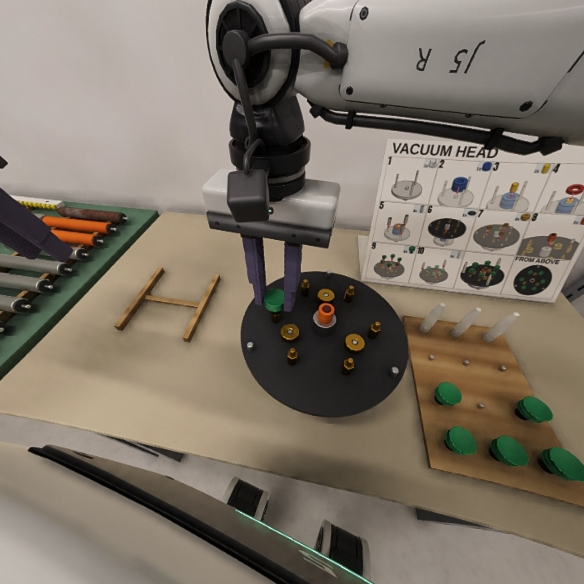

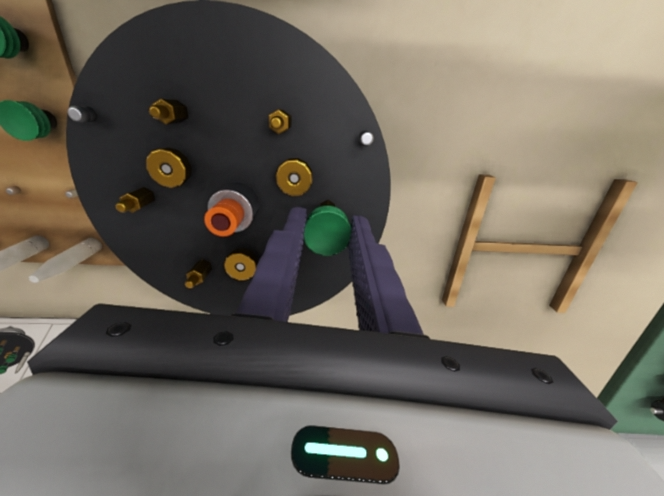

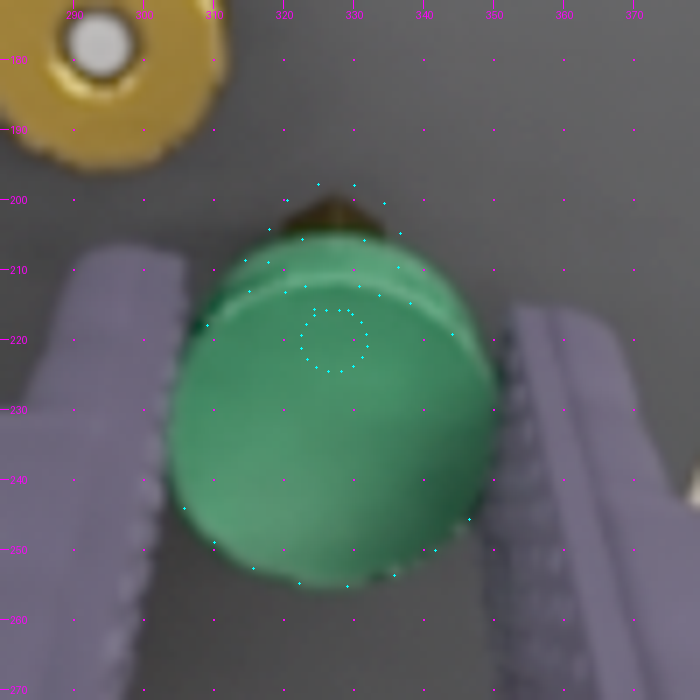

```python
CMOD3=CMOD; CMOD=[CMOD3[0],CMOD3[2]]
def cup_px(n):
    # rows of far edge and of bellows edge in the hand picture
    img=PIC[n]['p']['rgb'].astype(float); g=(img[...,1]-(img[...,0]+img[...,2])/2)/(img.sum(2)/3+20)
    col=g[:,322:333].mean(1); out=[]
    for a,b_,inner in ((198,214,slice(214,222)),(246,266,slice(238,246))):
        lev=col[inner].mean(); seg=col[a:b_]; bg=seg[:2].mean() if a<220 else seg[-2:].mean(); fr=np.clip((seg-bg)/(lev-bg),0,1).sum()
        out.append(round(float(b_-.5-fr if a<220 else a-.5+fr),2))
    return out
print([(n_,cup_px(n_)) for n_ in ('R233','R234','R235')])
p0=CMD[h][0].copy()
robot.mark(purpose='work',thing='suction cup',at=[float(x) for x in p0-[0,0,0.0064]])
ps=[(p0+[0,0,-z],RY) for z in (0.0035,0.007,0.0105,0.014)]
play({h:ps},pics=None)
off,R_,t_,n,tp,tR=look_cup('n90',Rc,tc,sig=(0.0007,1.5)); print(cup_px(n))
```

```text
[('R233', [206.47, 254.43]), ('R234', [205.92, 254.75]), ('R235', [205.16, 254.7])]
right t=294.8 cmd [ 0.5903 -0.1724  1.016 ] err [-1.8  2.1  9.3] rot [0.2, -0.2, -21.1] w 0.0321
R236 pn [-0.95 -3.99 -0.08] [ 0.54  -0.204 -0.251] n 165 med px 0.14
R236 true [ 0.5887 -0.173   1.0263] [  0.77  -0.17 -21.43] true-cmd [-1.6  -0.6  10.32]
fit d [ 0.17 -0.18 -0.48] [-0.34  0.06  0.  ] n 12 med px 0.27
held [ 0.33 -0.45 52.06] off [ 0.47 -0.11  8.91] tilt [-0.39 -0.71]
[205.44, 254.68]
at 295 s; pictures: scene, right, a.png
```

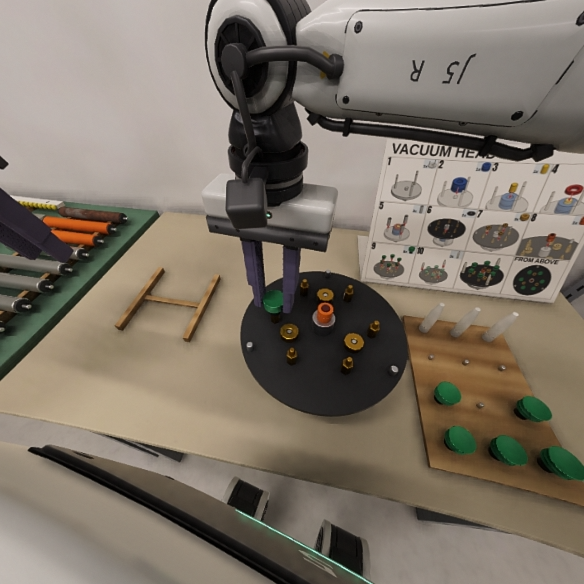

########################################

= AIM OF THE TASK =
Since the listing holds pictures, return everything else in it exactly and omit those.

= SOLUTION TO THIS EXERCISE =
```python
CMOD3=CMOD; CMOD=[CMOD3[0],CMOD3[2]]
def cup_px(n):
    # rows of far edge and of bellows edge in the hand picture
    img=PIC[n]['p']['rgb'].astype(float); g=(img[...,1]-(img[...,0]+img[...,2])/2)/(img.sum(2)/3+20)
    col=g[:,322:333].mean(1); out=[]
    for a,b_,inner in ((198,214,slice(214,222)),(246,266,slice(238,246))):
        lev=col[inner].mean(); seg=col[a:b_]; bg=seg[:2].mean() if a<220 else seg[-2:].mean(); fr=np.clip((seg-bg)/(lev-bg),0,1).sum()
        out.append(round(float(b_-.5-fr if a<220 else a-.5+fr),2))
    return out
print([(n_,cup_px(n_)) for n_ in ('R233','R234','R235')])
p0=CMD[h][0].copy()
robot.mark(purpose='work',thing='suction cup',at=[float(x) for x in p0-[0,0,0.0064]])
ps=[(p0+[0,0,-z],RY) for z in (0.0035,0.007,0.0105,0.014)]
play({h:ps},pics=None)
off,R_,t_,n,tp,tR=look_cup('n90',Rc,tc,sig=(0.0007,1.5)); print(cup_px(n))
```

```text
[('R233', [206.47, 254.43]), ('R234', [205.92, 254.75]), ('R235', [205.16, 254.7])]
right t=294.8 cmd [ 0.5903 -0.1724  1.016 ] err [-1.8  2.1  9.3] rot [0.2, -0.2, -21.1] w 0.0321
R236 pn [-0.95 -3.99 -0.08] [ 0.54  -0.204 -0.251] n 165 med px 0.14
R236 true [ 0.5887 -0.173   1.0263] [  0.77  -0.17 -21.43] true-cmd [-1.6  -0.6  10.32]
fit d [ 0.17 -0.18 -0.48] [-0.34  0.06  0.  ] n 12 med px 0.27
held [ 0.33 -0.45 52.06] off [ 0.47 -0.11  8.91] tilt [-0.39 -0.71]
[205.44, 254.68]
at 295 s; pictures: scene, right, a.png
```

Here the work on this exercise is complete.